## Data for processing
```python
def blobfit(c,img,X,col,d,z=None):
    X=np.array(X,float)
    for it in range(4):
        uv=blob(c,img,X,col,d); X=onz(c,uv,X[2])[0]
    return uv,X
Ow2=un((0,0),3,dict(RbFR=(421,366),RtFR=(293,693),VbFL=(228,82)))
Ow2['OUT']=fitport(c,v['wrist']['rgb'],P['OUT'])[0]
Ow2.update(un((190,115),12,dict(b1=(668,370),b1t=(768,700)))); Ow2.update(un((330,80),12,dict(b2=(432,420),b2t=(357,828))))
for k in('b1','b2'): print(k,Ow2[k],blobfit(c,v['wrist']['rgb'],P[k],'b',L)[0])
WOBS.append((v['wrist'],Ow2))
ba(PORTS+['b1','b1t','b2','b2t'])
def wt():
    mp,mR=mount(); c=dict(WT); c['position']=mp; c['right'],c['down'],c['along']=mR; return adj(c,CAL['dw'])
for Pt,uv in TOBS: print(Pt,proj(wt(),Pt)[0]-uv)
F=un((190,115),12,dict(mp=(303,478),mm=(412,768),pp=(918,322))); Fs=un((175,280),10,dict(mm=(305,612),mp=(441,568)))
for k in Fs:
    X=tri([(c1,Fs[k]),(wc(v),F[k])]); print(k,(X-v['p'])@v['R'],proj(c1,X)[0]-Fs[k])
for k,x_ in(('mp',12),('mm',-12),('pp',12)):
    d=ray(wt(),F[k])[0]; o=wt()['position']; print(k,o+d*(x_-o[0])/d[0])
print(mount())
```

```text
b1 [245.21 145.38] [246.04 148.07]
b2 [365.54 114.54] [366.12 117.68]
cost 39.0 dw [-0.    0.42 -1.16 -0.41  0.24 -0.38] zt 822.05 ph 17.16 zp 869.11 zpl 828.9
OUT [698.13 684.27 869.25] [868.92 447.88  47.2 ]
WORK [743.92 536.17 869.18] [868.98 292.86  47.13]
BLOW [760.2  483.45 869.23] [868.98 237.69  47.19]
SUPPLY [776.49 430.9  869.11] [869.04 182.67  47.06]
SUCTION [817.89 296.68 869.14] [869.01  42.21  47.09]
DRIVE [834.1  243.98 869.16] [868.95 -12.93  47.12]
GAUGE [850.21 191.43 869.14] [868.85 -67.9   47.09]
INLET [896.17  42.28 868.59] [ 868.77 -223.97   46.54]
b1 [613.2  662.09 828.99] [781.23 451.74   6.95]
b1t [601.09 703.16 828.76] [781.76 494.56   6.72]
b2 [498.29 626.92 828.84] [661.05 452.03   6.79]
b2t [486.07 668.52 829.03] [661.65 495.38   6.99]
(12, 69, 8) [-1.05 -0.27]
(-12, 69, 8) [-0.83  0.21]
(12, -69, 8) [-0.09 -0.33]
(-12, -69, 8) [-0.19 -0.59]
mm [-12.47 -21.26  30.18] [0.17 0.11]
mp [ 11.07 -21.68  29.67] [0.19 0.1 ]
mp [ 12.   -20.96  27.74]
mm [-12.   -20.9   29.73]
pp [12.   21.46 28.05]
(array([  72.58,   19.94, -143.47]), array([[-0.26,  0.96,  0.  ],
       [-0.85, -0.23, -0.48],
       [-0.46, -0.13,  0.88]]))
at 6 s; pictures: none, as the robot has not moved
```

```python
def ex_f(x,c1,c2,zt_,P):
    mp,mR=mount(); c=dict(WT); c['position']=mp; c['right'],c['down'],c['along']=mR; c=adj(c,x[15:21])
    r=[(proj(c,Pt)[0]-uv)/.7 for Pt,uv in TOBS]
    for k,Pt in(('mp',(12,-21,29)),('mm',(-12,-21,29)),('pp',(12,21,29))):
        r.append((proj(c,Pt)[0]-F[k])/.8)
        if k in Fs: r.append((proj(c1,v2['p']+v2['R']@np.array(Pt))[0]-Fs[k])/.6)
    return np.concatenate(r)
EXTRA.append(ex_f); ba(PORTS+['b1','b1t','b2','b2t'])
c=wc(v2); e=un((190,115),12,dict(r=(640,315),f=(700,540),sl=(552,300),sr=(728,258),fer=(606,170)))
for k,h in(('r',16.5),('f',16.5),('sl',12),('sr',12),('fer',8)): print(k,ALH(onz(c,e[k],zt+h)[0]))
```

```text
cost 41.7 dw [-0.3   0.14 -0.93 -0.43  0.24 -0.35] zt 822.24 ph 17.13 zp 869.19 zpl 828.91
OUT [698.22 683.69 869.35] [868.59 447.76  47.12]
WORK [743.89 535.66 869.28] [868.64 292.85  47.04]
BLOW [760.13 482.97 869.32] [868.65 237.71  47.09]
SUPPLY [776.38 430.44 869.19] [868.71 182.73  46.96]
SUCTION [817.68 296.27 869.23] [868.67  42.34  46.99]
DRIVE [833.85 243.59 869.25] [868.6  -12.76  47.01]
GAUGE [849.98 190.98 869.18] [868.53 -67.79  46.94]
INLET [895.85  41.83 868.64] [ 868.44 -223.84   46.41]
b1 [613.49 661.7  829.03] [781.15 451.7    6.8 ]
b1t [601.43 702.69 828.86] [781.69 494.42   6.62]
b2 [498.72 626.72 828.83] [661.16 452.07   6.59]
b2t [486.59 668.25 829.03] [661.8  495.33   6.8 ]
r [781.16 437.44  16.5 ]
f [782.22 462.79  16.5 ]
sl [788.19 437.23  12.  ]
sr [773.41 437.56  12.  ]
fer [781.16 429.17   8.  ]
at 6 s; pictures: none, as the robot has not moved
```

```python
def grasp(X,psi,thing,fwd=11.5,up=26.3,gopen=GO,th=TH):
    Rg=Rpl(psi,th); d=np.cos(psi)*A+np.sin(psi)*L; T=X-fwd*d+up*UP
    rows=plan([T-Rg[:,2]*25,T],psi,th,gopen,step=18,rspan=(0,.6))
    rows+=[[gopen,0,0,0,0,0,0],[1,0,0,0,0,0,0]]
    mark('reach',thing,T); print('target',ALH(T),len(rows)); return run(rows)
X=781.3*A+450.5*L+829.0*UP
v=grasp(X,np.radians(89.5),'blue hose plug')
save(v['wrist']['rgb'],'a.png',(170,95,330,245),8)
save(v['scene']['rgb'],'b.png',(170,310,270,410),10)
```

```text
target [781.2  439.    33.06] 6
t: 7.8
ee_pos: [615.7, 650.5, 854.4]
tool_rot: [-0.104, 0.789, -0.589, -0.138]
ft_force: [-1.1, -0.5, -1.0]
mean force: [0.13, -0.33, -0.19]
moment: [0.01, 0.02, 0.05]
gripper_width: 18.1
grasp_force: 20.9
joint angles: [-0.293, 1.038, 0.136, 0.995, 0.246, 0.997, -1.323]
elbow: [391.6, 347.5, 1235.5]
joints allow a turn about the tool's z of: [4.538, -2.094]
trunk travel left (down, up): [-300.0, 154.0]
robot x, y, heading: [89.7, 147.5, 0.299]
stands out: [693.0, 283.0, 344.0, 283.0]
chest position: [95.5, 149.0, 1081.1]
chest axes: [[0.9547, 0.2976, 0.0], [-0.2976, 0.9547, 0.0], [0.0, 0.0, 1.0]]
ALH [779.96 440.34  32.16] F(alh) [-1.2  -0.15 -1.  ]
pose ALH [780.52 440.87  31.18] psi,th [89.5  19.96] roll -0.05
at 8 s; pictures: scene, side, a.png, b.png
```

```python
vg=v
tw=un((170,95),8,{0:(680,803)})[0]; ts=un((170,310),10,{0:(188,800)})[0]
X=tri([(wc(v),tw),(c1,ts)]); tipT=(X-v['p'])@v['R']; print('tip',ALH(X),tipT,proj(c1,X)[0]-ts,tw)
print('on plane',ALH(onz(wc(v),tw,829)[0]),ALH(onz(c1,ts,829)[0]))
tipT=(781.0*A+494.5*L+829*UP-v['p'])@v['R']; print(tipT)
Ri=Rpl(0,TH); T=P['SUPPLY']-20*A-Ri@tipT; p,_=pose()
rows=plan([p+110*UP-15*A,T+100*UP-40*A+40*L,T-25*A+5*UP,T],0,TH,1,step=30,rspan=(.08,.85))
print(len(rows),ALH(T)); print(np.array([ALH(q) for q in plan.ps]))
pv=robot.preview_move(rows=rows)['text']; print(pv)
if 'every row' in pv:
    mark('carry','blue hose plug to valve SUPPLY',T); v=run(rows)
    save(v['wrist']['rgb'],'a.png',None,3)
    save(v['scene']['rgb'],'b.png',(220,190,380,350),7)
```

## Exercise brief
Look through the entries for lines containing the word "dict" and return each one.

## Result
Ow2=un((0,0),3,dict(RbFR=(421,366),RtFR=(293,693),VbFL=(228,82)))
Ow2.update(un((190,115),12,dict(b1=(668,370),b1t=(768,700)))); Ow2.update(un((330,80),12,dict(b2=(432,420),b2t=(357,828))))
    mp,mR=mount(); c=dict(WT); c['position']=mp; c['right'],c['down'],c['along']=mR; return adj(c,CAL['dw'])
F=un((190,115),12,dict(mp=(303,478),mm=(412,768),pp=(918,322))); Fs=un((175,280),10,dict(mm=(305,612),mp=(441,568)))
    mp,mR=mount(); c=dict(WT); c['position']=mp; c['right'],c['down'],c['along']=mR; c=adj(c,x[15:21])
c=wc(v2); e=un((190,115),12,dict(r=(640,315),f=(700,540),sl=(552,300),sr=(728,258),fer=(606,170)))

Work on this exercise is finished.